Academic background
- Alma mater: University College, Galway University of Cambridge

Academic work
- Discipline: History
- Sub-discipline: Middle Ages; Early medieval Irish history; Irish saints; Hagiography;
- Institutions: University College Cork

= Máire Herbert =

Irish historian and academic

Máire R. M. Herbert , also known as Mary Herbert, is an Irish historian and academic, specialising in early medieval Irish history and Irish saints. She is Emeritus Professor of Early and Medieval Irish at University College Cork, and was previously the head of its Scoil Léann Na Gaeilge (School of Irish Learning).

==Biography==
Herbert pursued Celtic Studies at University College, Galway, taking a Bachelor of Arts (BA) degree in 1968 followed by a Master of Arts (MA) degree in 1970. She was appointed scholar at the School of Celtic Studies within the Dublin Institute for Advanced Studies in October 1970 and researched there for two years until 1972. She later undertook further postgraduate studies as a visiting fellow at Clare Hall, University of Cambridge, completing her research there in 1975 and officially awarded her Doctor of Philosophy (PhD) degree in 1985. Her doctoral thesis was titled "The monastic paruchia of Colum Cille in pre-Norman Ireland: its history and hagiography". Thereafter, Professor Herbert pursued a distinguished academic career in both teaching and research within the National University of Ireland, initially at Maynooth University and then for many years at University College Cork. She has been Visiting Professor at a number of overseas universities and has authored numerous publications.

==Honours==
In 1996, Herbert was elected a Member of the Royal Irish Academy (MRIA), the premier all-Ireland learned society. In 2015, a Festschrift was published in her honour.
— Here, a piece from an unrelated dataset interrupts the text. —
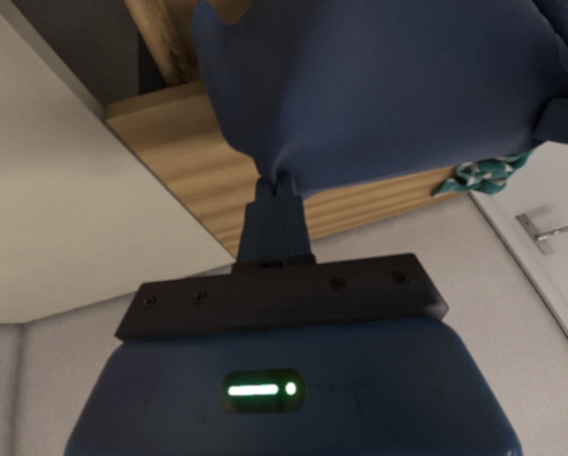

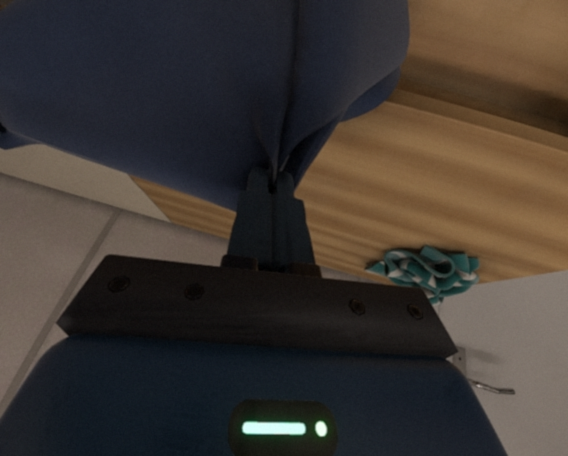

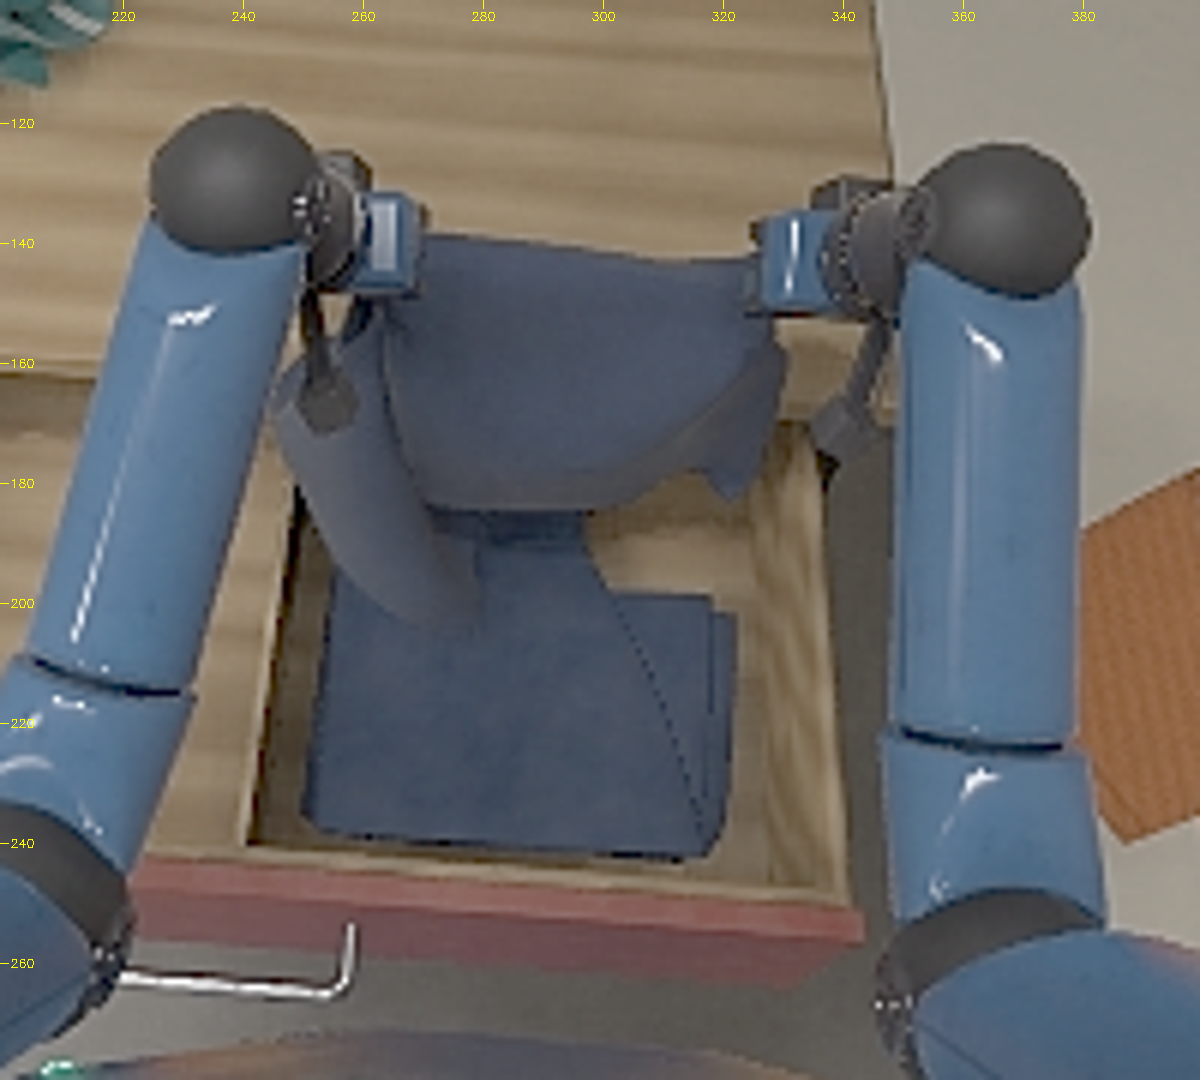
In 2018, she was awarded the Derek Allen Prize (Celtic Studies) by the British Academy "for her outstanding contribution to the study of Celtic literature and history".

==Selected works==
- Herbert, Máire (1988). "Iona, Kells, and Derry: the history and hagiography of the monastic familia of Columba"
- Herbert, Máire (1989). "Irish Biblical Apocrypha: Selected Texts in Translation"
- Herbert, Máire (2003). "Retrospect and prospect in Celtic studies: proceedings of the 11th International Congress of Celtic Studies held in University College, Cork, 25-31 July 1999"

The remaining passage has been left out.